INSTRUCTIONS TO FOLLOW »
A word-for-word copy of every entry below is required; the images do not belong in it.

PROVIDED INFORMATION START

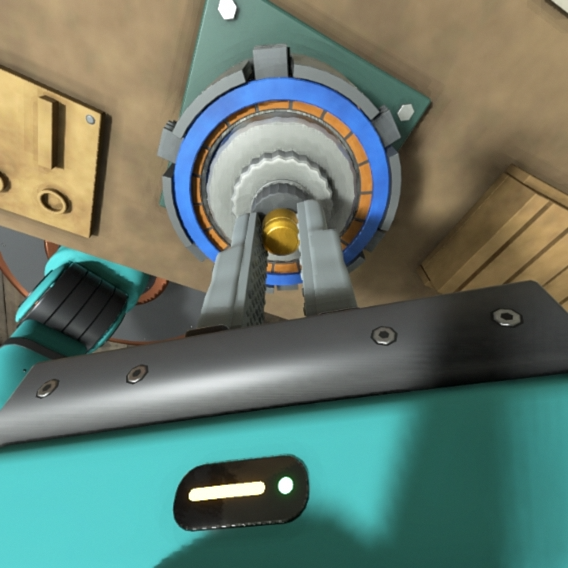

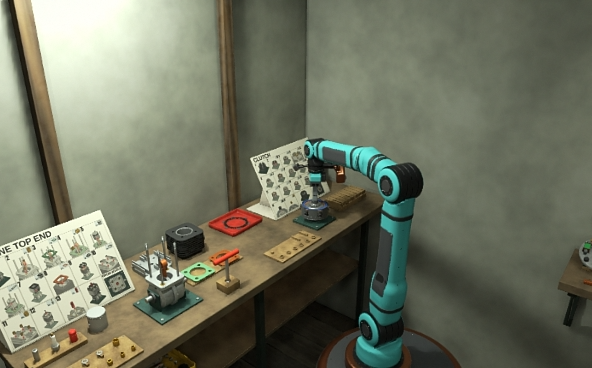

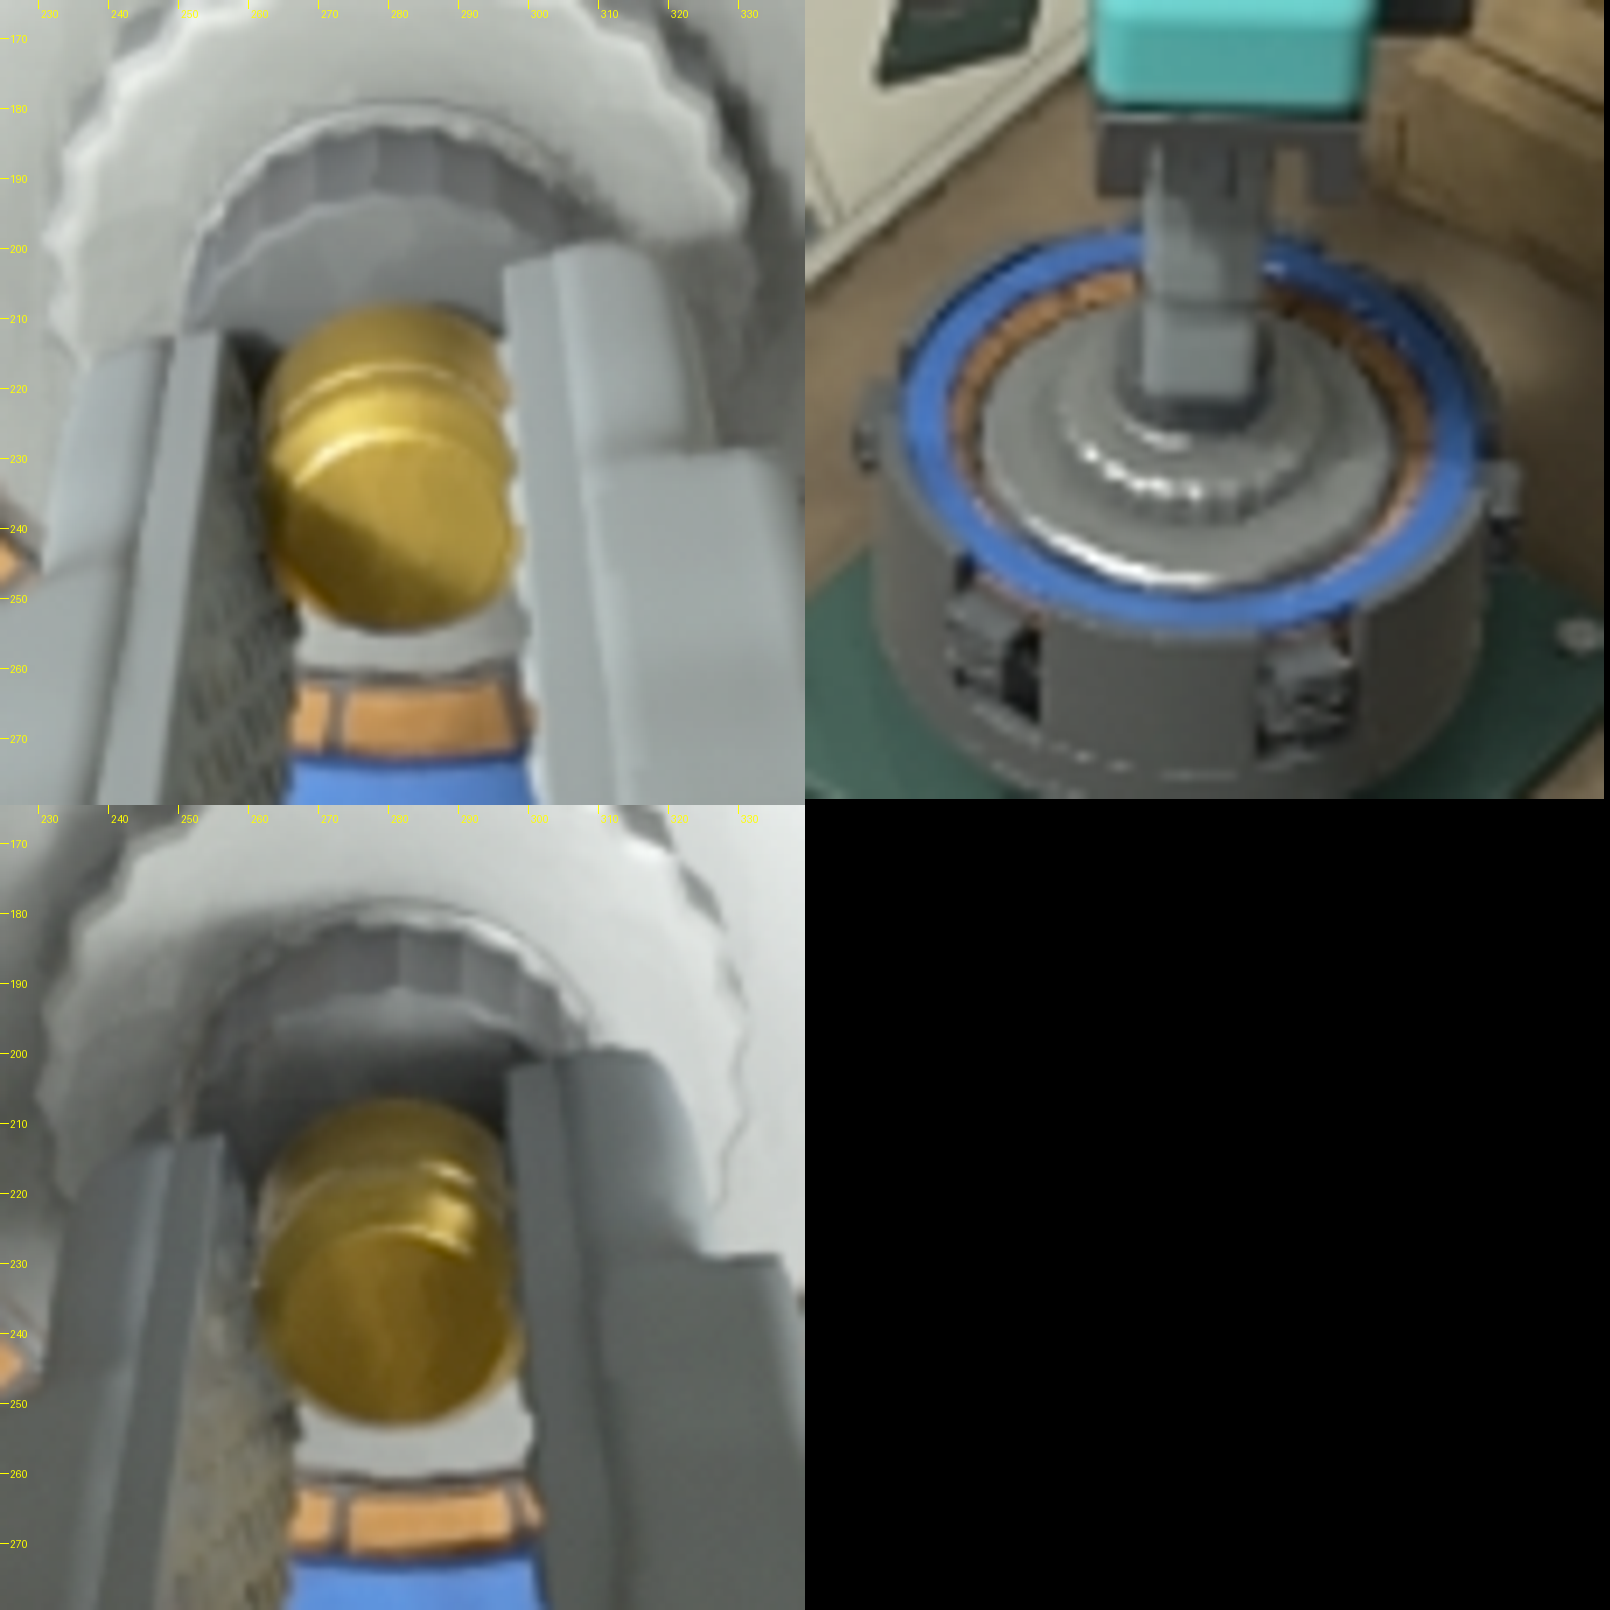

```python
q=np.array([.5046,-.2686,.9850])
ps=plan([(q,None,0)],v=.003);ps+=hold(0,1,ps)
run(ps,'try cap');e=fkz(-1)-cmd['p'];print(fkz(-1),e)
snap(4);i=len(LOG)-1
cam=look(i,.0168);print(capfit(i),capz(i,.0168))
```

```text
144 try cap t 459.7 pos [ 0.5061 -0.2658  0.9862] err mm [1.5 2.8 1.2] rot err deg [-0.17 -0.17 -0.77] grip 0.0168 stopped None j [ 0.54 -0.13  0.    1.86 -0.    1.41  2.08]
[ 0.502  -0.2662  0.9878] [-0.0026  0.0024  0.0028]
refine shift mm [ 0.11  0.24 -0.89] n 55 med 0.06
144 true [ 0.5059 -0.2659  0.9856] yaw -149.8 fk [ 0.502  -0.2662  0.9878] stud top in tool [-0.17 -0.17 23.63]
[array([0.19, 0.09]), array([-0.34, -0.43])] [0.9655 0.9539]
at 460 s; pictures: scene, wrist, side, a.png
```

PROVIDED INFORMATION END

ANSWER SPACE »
```python
q=np.array([.5046,-.2686,.9850])
ps=plan([(q,None,0)],v=.003);ps+=hold(0,1,ps)
run(ps,'try cap');e=fkz(-1)-cmd['p'];print(fkz(-1),e)
snap(4);i=len(LOG)-1
cam=look(i,.0168);print(capfit(i),capz(i,.0168))
```

```text
144 try cap t 459.7 pos [ 0.5061 -0.2658  0.9862] err mm [1.5 2.8 1.2] rot err deg [-0.17 -0.17 -0.77] grip 0.0168 stopped None j [ 0.54 -0.13  0.    1.86 -0.    1.41  2.08]
[ 0.502  -0.2662  0.9878] [-0.0026  0.0024  0.0028]
refine shift mm [ 0.11  0.24 -0.89] n 55 med 0.06
144 true [ 0.5059 -0.2659  0.9856] yaw -149.8 fk [ 0.502  -0.2662  0.9878] stud top in tool [-0.17 -0.17 23.63]
[array([0.19, 0.09]), array([-0.34, -0.43])] [0.9655 0.9539]
at 460 s; pictures: scene, wrist, side, a.png
```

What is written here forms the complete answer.